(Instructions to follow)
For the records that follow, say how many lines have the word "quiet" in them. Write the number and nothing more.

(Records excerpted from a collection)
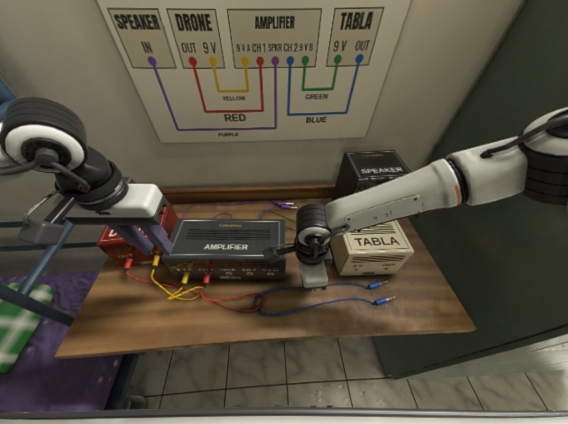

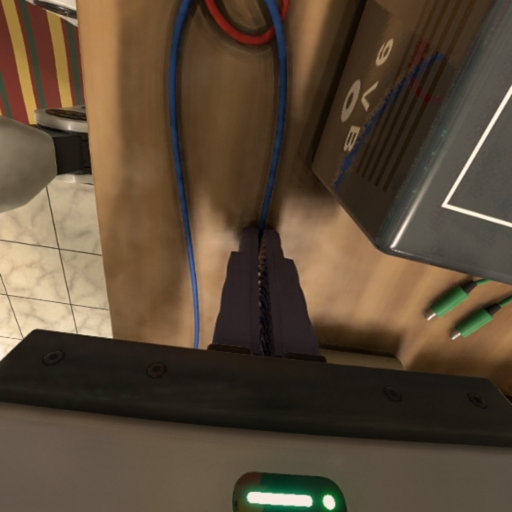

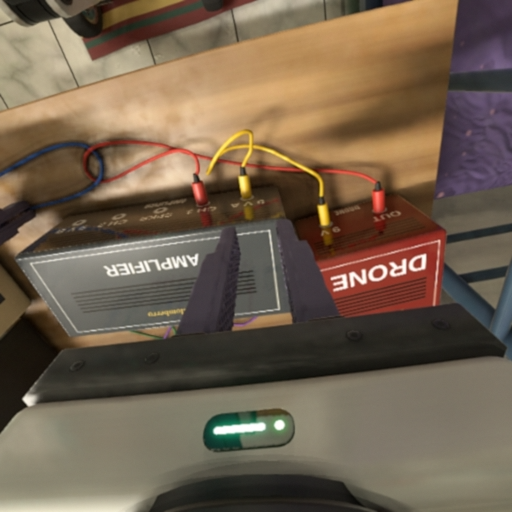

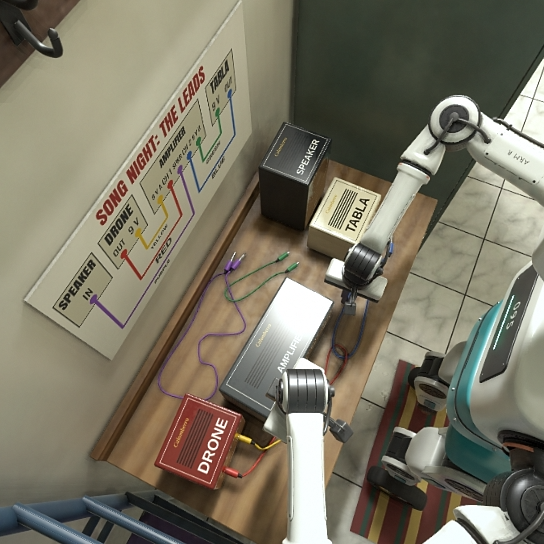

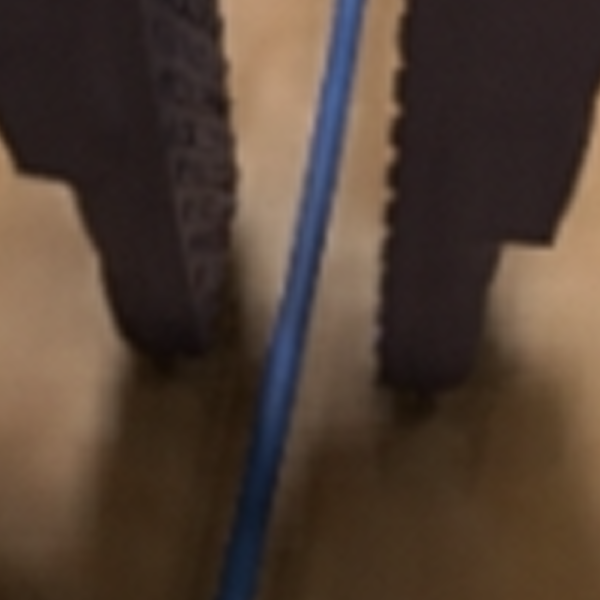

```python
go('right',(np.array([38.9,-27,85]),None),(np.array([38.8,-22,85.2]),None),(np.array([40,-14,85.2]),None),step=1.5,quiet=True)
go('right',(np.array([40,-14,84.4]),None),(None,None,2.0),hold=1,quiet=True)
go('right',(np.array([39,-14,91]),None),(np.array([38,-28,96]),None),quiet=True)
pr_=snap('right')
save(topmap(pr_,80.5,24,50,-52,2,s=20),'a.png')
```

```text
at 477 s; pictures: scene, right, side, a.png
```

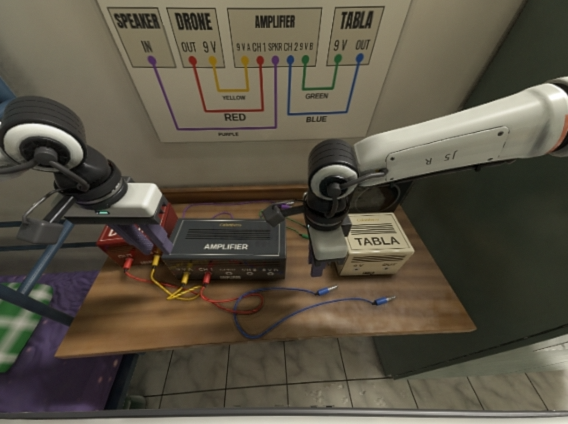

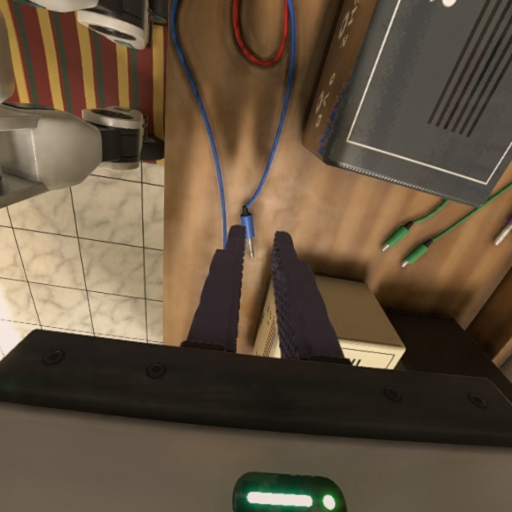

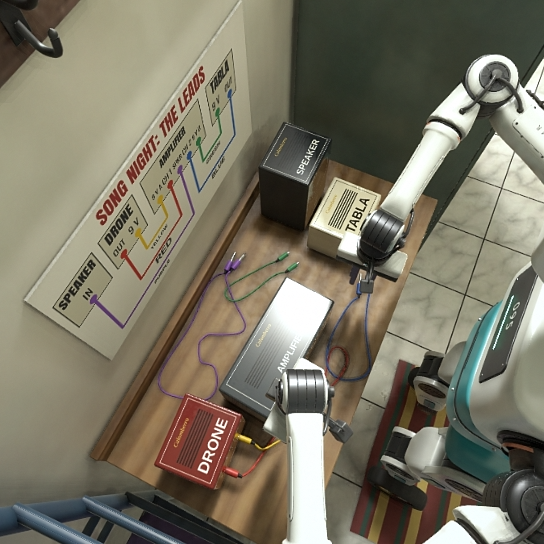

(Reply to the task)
3